Parametrization of complex systems

The parametrization of complex systems in order to fit experimental results or to have a good qualitative behavior is a delicate issue since its require to simulate the complex systems for a large number of sets of parameters, which is very expensive.

In many medical contexts, the available data for one particular patient are rather poor (a few MRI for instance). However many patients are studied (20 to 100 or even more in frequent pathologies). Therefore it is difficult or even impossible to parametrize a model for a given patient (too many parameters with respect to the number of available clinical data). However, it is possible to infer the distribution of the parameters in the global population by using all the data of all the patients at the same time. This is the principle of populational parametrization: to look for the distribution of the parameters (Gaussian or log Gaussian) and not to try to study each patient individually.

Many algorithms have been developed for populational parametrization, in particular so called SAEM (Stochastic Approximation Expectation Maximization) algorithms, based on MCMC (Monte Carlo Markov Chain) algorithms. These algorithms are very expensive, and require hundreds of thousands of evaluations of the model.
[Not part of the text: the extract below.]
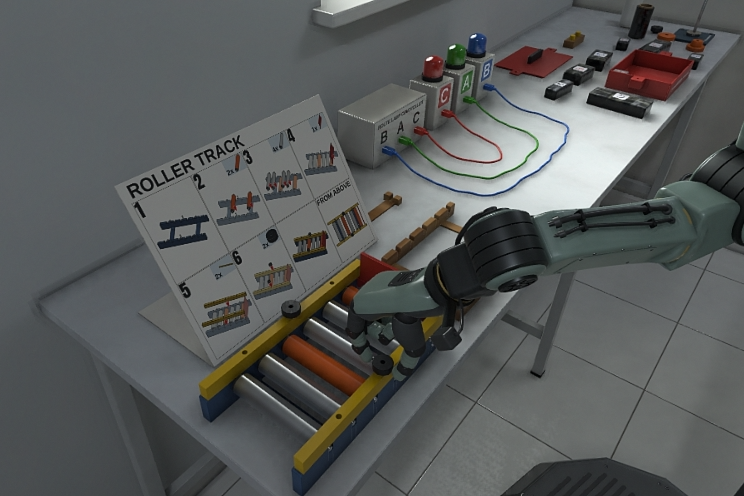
For ordinary differential equation based models, SAEM converge quickly (it takes ten to twenty minutes on a laptop for the Monolix implementation of SAEM. Monolix is developped by M. Lavielle at Inria).

However for PDE based models, the evaluation of one single model may be long (a few minutes, up to ten minutes), hence the evaluation of hundreds of thousands models is completely out of range. Moreover, SAEM can not be parallelized in an efficient way.

Numed has set a general strategy to allow populational approaches on complex systems or on PDE based models. It relies on a precomputation strategy, combined iteratively with SAEM algorithms.

With such a strategy, populational parametrization of a PDE like reaction diffusion equation (KPP) may be done on a few hours on a small cluster of cores (32 cores).